Wojna o walory artystyczne

Tak długo, jak na ścianach będą pojawiały się, tzw. wrzuty – tak długo będzie trwała debata na temat ich wartości estetycznej. Znaczna część społeczeństwa uważa graffiti za przejaw wandalizmu, a „bazgroły” niszczą miejskie krajobrazy. Po drugiej stronie barykady znajdziemy gros fanów tej dziedziny street artu, którzy podróżując rano do pracy, cieszą swoje zaspane oko przyozdobionymi ścianami ich biurowców.
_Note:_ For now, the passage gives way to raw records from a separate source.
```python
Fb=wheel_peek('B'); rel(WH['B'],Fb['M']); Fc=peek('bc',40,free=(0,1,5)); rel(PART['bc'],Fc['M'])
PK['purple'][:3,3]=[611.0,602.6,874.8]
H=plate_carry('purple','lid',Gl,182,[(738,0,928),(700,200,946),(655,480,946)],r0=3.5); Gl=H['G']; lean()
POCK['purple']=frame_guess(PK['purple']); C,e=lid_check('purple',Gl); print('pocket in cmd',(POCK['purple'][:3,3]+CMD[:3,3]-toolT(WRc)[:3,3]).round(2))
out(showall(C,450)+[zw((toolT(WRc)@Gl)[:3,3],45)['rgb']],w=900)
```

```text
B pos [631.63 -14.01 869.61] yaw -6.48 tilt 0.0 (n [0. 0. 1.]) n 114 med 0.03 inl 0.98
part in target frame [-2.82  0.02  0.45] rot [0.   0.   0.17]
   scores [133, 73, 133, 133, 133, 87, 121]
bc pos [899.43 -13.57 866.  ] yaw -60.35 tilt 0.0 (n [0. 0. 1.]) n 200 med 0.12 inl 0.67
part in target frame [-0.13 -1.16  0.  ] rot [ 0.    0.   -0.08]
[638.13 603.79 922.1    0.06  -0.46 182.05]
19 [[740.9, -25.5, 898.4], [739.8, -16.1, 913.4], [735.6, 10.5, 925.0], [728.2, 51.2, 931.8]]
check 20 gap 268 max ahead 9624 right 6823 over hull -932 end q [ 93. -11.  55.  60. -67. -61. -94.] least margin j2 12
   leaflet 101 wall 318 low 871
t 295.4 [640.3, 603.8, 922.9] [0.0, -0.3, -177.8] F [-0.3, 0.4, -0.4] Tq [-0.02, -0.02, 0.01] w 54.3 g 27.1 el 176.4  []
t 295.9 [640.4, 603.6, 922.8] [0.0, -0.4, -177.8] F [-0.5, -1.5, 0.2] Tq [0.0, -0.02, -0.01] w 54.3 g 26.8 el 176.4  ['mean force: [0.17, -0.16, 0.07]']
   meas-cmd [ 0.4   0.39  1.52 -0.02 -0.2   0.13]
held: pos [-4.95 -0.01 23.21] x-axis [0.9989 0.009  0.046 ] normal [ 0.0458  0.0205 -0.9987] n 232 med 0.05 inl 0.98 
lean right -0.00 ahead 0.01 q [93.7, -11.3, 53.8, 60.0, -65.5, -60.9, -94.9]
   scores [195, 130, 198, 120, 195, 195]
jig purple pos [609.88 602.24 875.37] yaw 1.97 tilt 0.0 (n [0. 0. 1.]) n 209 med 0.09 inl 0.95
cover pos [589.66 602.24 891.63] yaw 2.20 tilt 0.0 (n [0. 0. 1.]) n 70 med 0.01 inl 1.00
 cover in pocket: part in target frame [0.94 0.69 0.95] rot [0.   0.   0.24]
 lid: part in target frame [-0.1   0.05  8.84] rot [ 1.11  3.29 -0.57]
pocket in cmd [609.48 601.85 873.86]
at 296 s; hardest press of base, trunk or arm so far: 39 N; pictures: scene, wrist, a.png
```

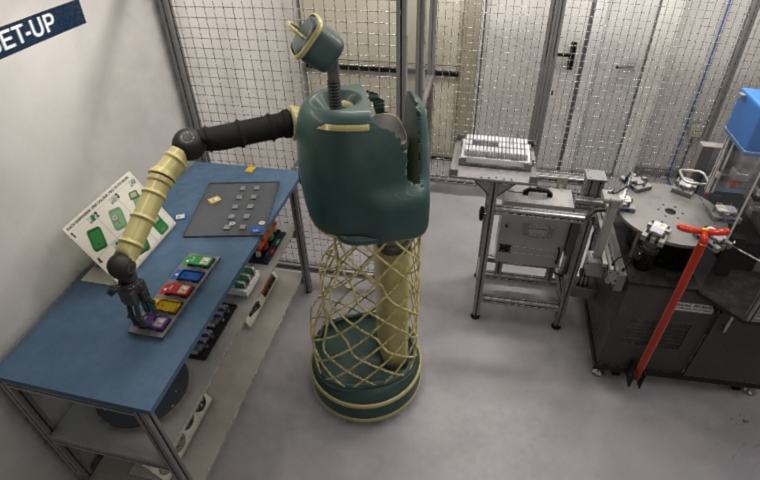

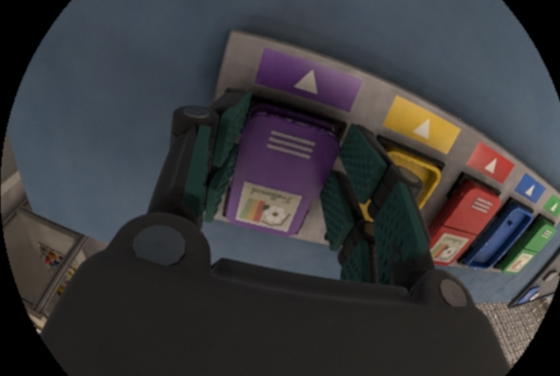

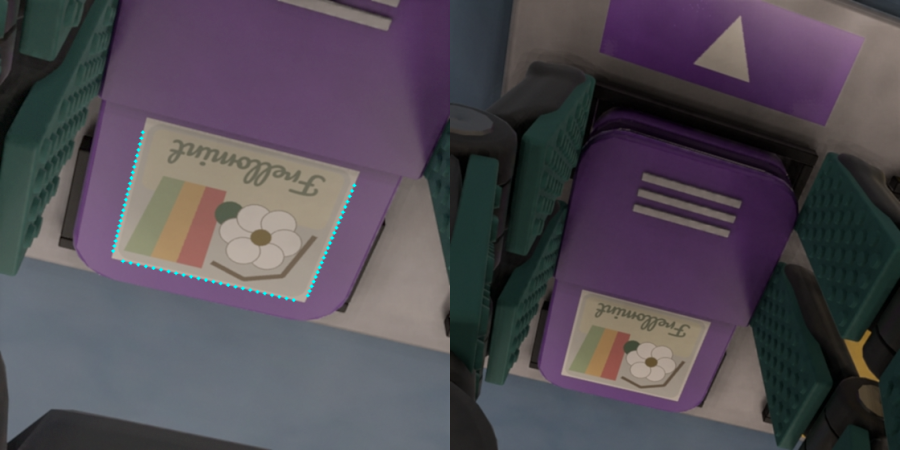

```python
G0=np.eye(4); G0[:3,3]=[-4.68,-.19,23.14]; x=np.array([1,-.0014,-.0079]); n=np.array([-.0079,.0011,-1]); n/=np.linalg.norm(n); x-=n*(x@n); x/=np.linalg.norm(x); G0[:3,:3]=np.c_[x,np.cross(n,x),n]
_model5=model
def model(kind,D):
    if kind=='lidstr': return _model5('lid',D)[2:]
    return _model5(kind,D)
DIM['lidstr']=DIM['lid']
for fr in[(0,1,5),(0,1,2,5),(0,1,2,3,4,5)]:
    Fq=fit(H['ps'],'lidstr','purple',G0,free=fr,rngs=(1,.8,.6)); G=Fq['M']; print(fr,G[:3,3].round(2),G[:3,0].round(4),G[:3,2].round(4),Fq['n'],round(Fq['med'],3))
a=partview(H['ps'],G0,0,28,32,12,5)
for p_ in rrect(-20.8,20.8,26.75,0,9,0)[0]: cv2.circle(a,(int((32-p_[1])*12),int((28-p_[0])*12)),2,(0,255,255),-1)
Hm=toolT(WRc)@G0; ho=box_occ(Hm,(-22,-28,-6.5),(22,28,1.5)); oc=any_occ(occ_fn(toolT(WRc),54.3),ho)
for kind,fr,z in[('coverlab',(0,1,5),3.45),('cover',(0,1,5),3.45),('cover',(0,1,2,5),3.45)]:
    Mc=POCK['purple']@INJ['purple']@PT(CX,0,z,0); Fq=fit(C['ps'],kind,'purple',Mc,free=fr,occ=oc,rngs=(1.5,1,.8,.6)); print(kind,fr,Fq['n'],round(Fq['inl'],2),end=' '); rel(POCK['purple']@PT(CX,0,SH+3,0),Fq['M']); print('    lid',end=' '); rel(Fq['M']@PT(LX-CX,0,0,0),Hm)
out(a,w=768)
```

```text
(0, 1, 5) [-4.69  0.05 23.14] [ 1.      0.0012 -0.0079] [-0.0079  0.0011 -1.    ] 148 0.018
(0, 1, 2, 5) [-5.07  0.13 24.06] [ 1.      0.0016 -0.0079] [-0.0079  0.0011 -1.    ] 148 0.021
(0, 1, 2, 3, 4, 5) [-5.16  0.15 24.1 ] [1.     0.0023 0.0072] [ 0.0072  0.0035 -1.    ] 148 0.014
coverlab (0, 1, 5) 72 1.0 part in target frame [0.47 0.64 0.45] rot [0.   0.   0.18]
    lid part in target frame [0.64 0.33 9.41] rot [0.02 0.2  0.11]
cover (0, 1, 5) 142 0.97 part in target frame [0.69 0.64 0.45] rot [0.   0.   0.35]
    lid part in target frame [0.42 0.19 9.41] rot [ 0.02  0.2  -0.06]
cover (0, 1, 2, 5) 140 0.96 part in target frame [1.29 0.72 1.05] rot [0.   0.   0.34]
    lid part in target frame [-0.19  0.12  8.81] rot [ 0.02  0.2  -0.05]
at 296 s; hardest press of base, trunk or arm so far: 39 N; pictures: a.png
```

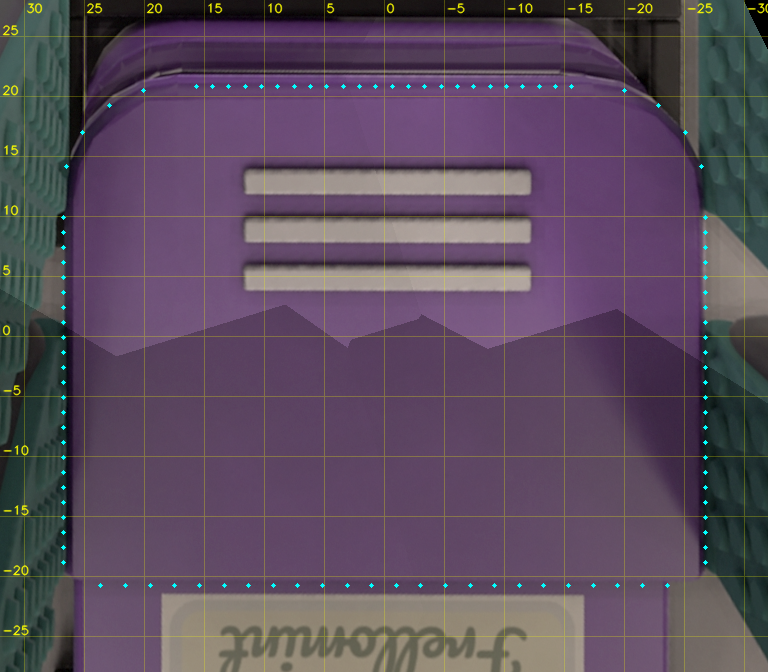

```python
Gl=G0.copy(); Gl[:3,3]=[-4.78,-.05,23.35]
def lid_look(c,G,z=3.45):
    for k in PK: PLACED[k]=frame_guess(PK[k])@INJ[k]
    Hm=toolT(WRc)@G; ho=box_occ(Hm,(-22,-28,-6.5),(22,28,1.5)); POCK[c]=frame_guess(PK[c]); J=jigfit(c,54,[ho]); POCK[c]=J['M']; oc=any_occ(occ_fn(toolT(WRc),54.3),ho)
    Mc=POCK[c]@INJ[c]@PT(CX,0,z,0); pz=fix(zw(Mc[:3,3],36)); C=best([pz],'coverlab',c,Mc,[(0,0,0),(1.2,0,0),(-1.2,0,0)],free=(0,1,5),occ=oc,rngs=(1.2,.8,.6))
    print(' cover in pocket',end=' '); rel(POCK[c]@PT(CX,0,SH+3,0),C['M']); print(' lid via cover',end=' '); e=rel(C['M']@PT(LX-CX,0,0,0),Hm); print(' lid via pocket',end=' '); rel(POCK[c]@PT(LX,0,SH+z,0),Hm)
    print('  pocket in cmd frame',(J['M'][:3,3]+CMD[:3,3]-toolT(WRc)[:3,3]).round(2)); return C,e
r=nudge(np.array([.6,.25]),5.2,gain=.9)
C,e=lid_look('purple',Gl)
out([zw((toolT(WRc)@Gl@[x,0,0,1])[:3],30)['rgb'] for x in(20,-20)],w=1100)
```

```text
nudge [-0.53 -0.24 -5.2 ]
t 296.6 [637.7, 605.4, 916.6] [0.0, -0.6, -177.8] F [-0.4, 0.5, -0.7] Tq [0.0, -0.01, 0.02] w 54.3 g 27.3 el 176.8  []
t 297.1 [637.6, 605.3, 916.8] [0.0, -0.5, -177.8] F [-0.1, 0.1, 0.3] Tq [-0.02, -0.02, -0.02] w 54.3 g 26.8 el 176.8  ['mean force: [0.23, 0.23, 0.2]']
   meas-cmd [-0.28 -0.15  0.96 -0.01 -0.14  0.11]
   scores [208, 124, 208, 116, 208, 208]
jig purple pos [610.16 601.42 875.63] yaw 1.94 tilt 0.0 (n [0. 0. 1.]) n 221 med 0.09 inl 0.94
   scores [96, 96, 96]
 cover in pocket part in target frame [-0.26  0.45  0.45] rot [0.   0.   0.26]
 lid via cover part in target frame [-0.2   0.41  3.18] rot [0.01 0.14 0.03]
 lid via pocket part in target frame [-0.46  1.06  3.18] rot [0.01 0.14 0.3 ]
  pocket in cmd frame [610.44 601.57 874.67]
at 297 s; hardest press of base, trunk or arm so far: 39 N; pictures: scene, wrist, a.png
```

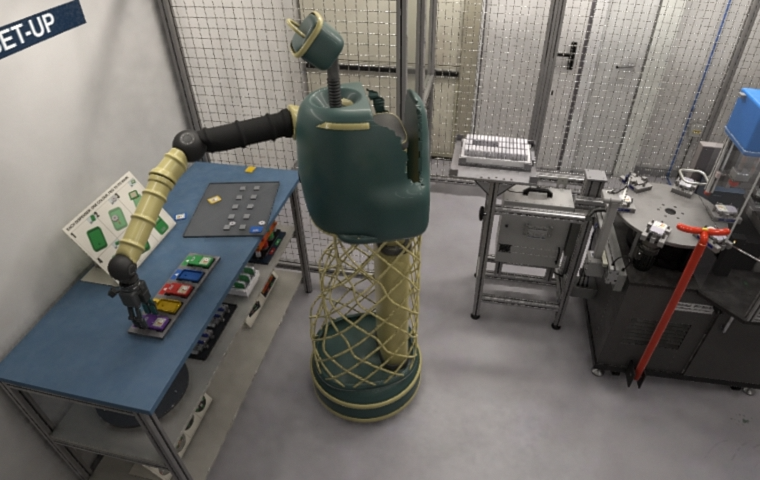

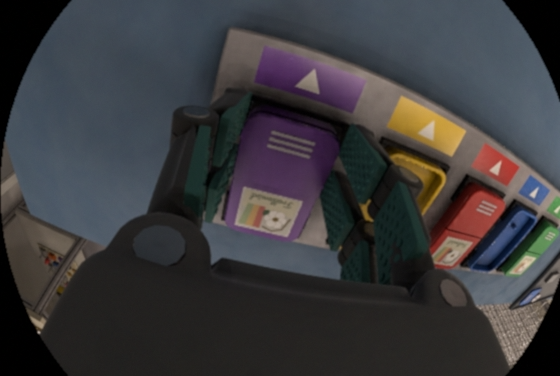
Gdzieś pośrodku stoją oni – grafficiarze, którzy w taki sposób wyrażają siebie. Czy w kwestii samego artyzmu odróżnia ich coś od Moneta, Picassa i spółki?

Pozytywny wandalizm

Pytanie z poprzedniego akapitu nie bez przyczyny pozostało bez odpowiedzi. Zdania są podzielone jak ferie zimowe (yo, yo! – przyp. red.), a temat niezwykle grząski. Z pewnością writerzy w jakiś sposób dewastują mienie publiczne, aczkolwiek w wielu przypadkach krajobraz miejski zyska dzięki ich inwencji twórczej. Nie zapominajmy, że graffiti robione jest także na zamówienie i ma na celu poprawienie wyglądu niektórych obiektów.

Ciężki żywot grafficiarza

Pomijając już te wszystkie fakty, graffiti to zdecydowanie najbardziej niewdzięczny ze wszystkich tzw. czterech elementów kultury hip-hop. Ciężko o to, aby tancerz breakdance został nazwany wandalem, a DJ aresztowany przez straż miejską (no, chyba że gra „piraty” ;)). „Writerzy” wybrali taką, a nie inną „zajawkę” i chyba właśnie ta świadomość braku pełnego przyzwolenia na graffiti jest w tym wszystkim najbardziej pociągająca.